Home > Young Adult > Pookie Aleera is Not My Boyfriend > Page 1
Pookie Aleera is Not My Boyfriend Page 1

by Steven Herrick




  Steven Herrick was born in Brisbane, the youngest of seven children. At school his favourite subject was soccer, and he dreamed of football glory while he worked at various jobs. For the past twenty-five years he’s been a full-time writer and regularly performs his work in schools throughout the world. Steven lives in the Blue Mountains with his partner Cathie, a belly dance teacher. They have two adult sons, Jack and Joe.

  www.stevenherrick.com.au

  Also by Steven Herrick

  Young Adult

  Slice

  Black painted fingernails

  Water bombs

  Love, ghosts and nose hair

  A place like this

  The simple gift

  By the river

  Lonesome howl

  Cold skin

  Children

  Untangling spaghetti

  The place where the planes take off

  My life, my love, my lasagne

  Poetry to the rescue

  Love poems and leg-spinners

  Tom Jones saves the world

  Do-wrong Ron

  Naked bunyip dancing

  Rhyming boy

  In the past twenty-five years, I’ve visited over three thousand schools to read my work and talk to the students and teachers.
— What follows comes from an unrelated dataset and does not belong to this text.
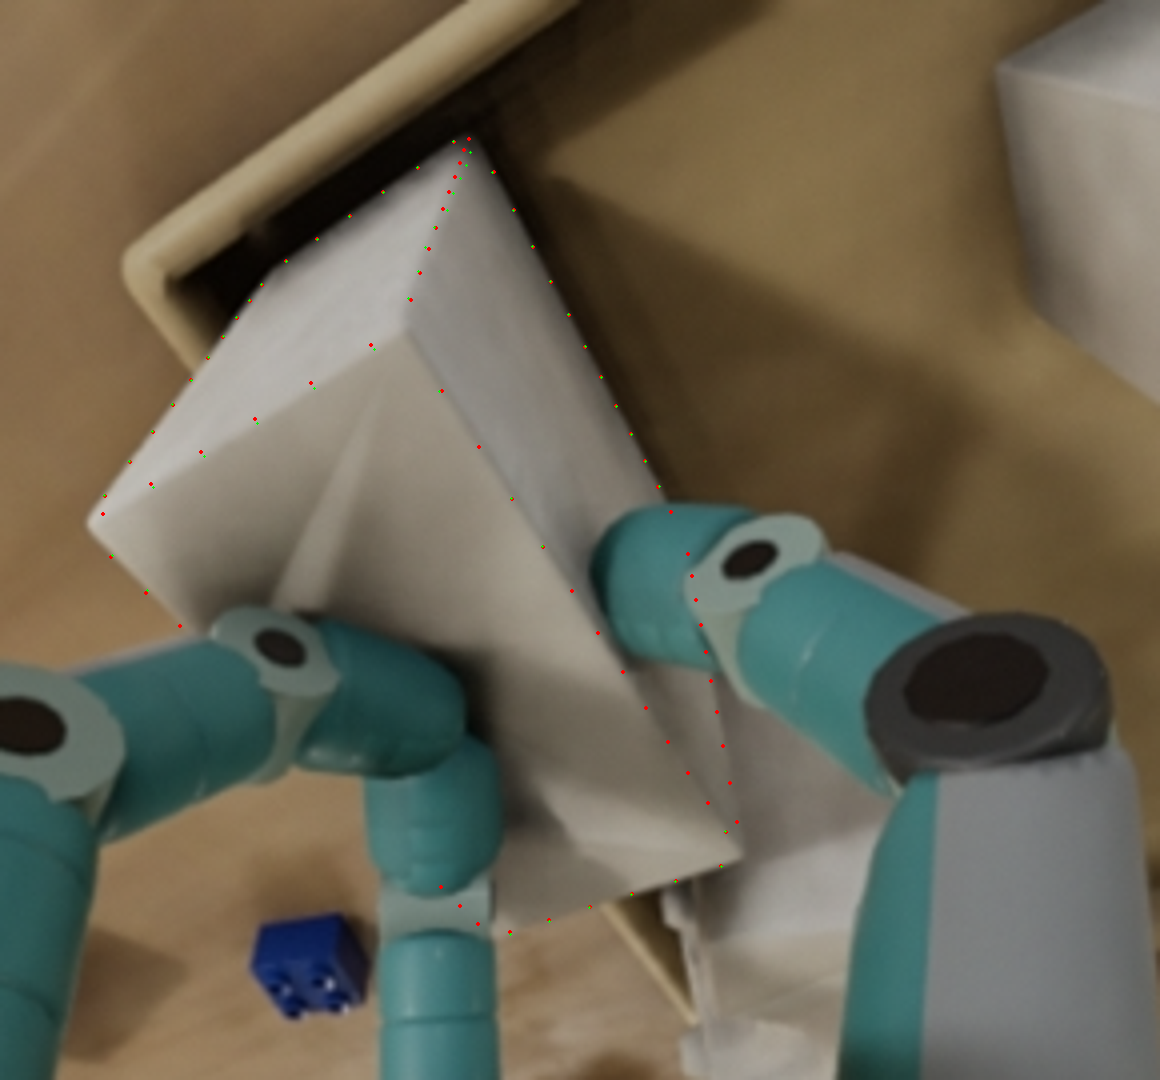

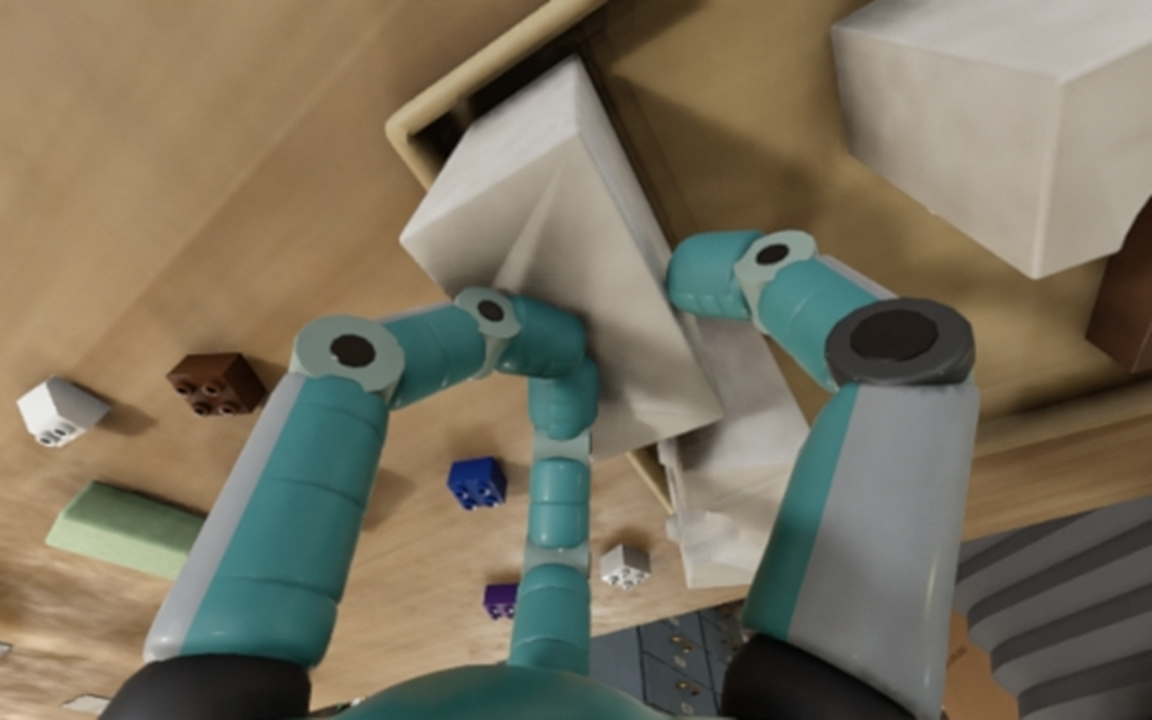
So, finally, I’d like to dedicate a book to all the people who’ve welcomed me into their school lives.

  To the students: may all your days be sunny.
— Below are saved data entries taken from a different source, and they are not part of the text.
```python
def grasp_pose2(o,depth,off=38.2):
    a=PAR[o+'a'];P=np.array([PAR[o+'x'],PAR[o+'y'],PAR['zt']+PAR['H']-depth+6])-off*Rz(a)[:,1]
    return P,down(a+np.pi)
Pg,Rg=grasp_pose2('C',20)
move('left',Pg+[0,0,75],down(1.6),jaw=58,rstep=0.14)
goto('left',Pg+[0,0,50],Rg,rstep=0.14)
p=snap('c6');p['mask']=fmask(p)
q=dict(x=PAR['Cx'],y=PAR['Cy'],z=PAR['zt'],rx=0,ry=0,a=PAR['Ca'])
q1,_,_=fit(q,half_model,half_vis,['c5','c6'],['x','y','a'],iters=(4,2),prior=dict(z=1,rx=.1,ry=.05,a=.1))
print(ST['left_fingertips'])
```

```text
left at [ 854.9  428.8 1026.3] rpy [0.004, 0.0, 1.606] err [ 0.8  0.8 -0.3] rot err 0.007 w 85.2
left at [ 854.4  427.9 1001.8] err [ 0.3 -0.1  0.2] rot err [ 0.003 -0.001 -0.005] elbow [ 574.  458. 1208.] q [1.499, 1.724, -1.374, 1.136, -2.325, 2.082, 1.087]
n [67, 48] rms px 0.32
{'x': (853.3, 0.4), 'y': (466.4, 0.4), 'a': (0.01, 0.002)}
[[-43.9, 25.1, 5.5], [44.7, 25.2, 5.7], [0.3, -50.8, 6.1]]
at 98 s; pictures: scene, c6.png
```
  To the teachers: may all your students be smiling.

  To the librarians: may all your books be borrowed.

  RACHEL

  My town

  is exactly

  four hundred and twenty-two kilometres

  from the ocean.

  I check the distance

  driving home from holidays

  with Mum and Dad

  the day before school begins

  and while Bondi Beach

  gets frothy waves

  of cool, salty water on white sand

  my town suffers

  waves of dust storms

  and locust plagues

  and heat that melts the bitumen

  and the first thing I do

  when we get home

  after driving all day

  is run down to the dam

  in the near paddock

  and dive in.

  The water is warm and brown.

  My toes squelch in the mud

  while the windmill clanks.

  A pond-skater buzzes the surface

  and starlings fantail

  across the sky

  the day before school begins.

  LAURA

  My new teacher

  wears a flowing summer dress

  with red pianos printed

  on white linen.

  Her hair is crow-black and messy

  and she pulls it back

  from her face

  and ties it with a red ribbon.

  She wears black ballet shoes

  and casually sits on her desk

  before asking us

  to tell her something, one thing,

  that we like about ourselves.

  Selina, Mick, Cameron, Pete and Rachel

  immediately

  raise their hands

  while I slink as low as possible

  behind my desk.

  SELINA

  Ms Arthur said we should

  bring in a photo of ourselves,

  our favourite,

  to paste on the Class 6A wall

  and we could draw a design

  around the photo

  with our name, in bright colours.

  And underneath our photo

  we could write,

  once a week,

  what we’ve done lately

  or what made us happy, or sad.

  ‘Just like Facebook,’ I said.

  On Tuesday we spent all morning

  drawing our names in big letters

  with swirling colours

  of red, yellow, green and blue.

  Except Cameron

  who wrote his name in tiny letters.

  His writing was so small

  you had to go really close

  just to see if it was there at all.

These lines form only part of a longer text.